Idaho Huckleberry Pie Recipe!
2 1/4 cups flour
1/2 tsp. salt
8 tbsp. butter, chilled and cut into pieces
8 tbsp. vegetable shortening
11/2 tsp. cider vinegar
1 cup plus 1 tbsp. sugar
4 tbsp. quick-cooking tapioca
1 tsp. ground cinnamon
1/2 tsp. freshly grated
5 cups fresh or partially thawed frozen huckleberries stemmed
2 tbsp. fresh lemon juice
2 tbsp. butter, chilled and cut into pieces
1. For the pastry: Sift together flour and salt into a large bowl. Using a pastry cutter or 2 table knives, work butter into flour until mixture is flecked with pea-size pieces of butter. Add shortening and work into flour mixture until it is flecked with pea-size pieces of shortening. Combine vinegar and 6 tbsp. ice water in a bowl, then stir into flour mixture 1 tbsp. at a time, mixing until dough holds together. Form into a rough ball, then divide dough into 2 balls, one slightly larger than the other, wrap each in plastic, and refrigerate for 2 hours.
2. For the filling: Combine 1 cup of the sugar, tapioca, cinnamon, nutmeg, and salt in a large bowl. Add huckleberries and lemon juice, gently toss, and set aside for 15 minutes.

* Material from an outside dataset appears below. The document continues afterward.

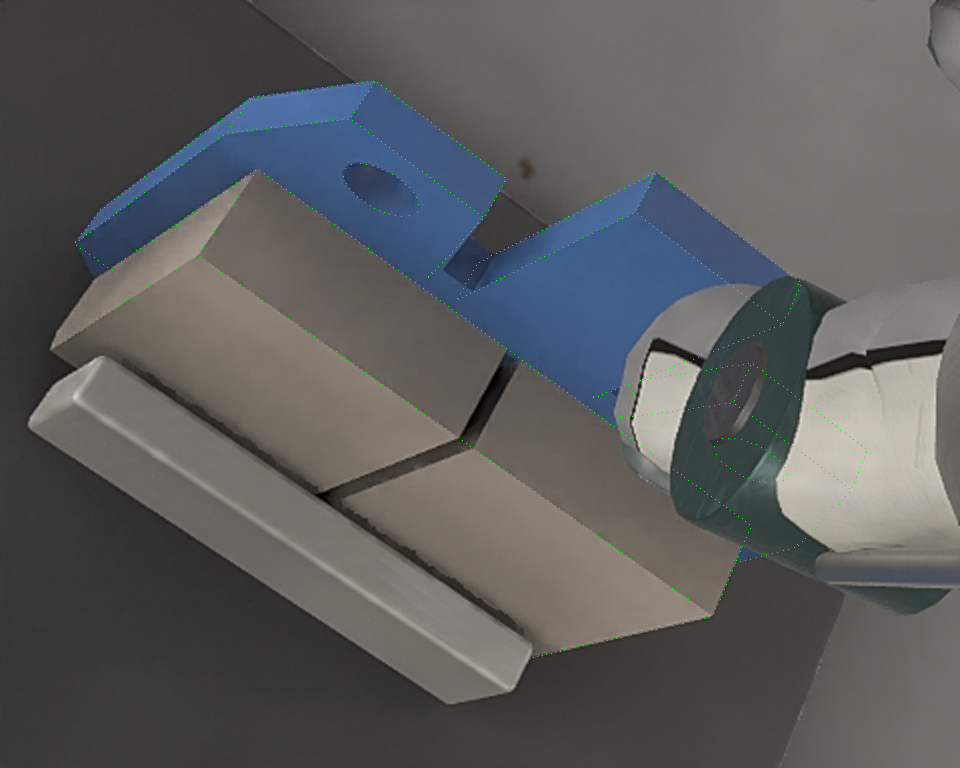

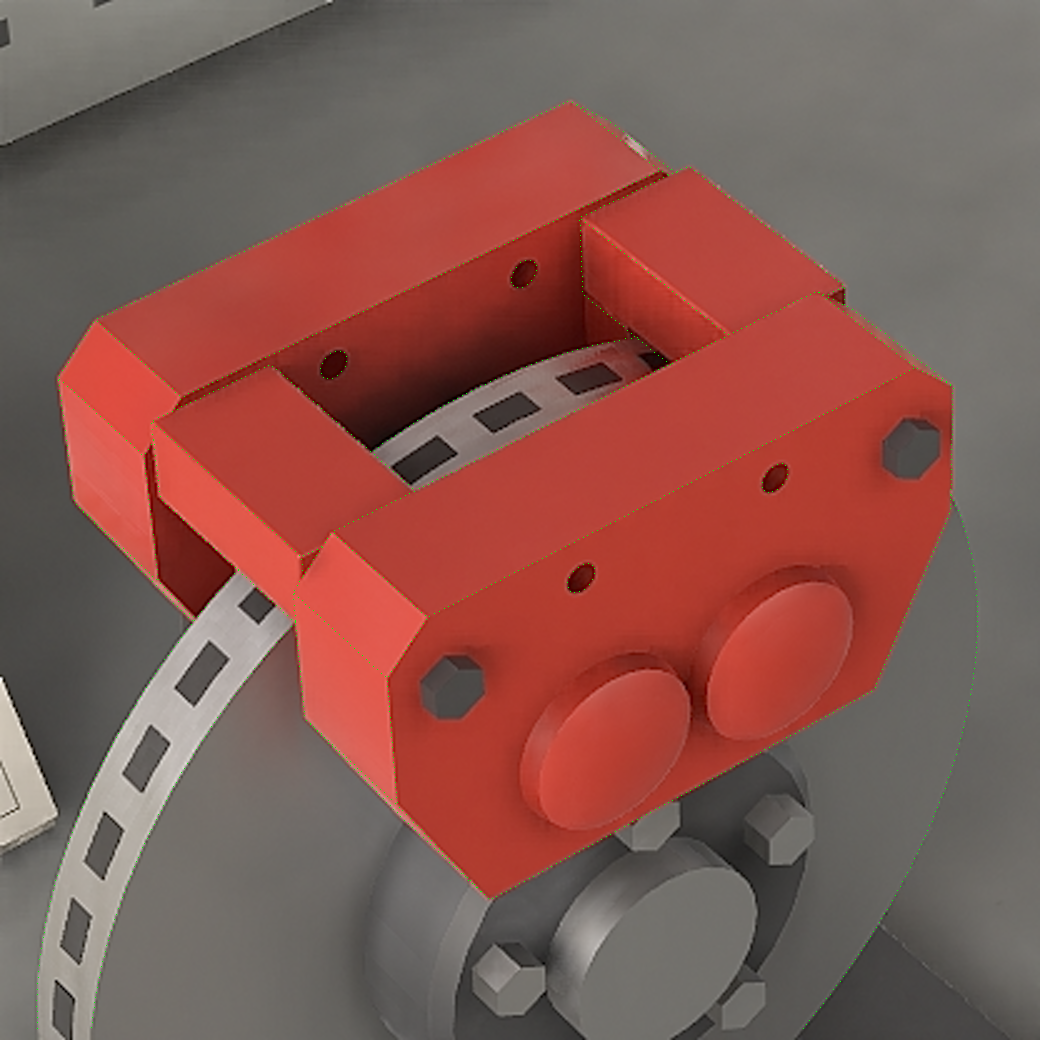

3. Put a baking sheet on oven rack in lower third of oven. Position another oven rack in middle of oven. Preheat oven to 450º. Roll out larger dough ball onto a lightly floured surface into a 12″ round and fit into a 9″ pie plate. Fill with huckleberry filling and scatter with butter. Roll smaller dough ball into a 10″ circle, place on top of filling, then fold edge under and crimp. Brush pastry with water, make 5 slits in top pastry for steam to escape, and sprinkle with remaining 1 tbsp. sugar. Bake pie on baking sheet until pastry begins to brown, 20-25 minutes. Transfer pie to middle rack, reduce oven temperature to 350º, and bake until pastry is deep golden brown, about 50 minutes more. Set pie aside to cool completely.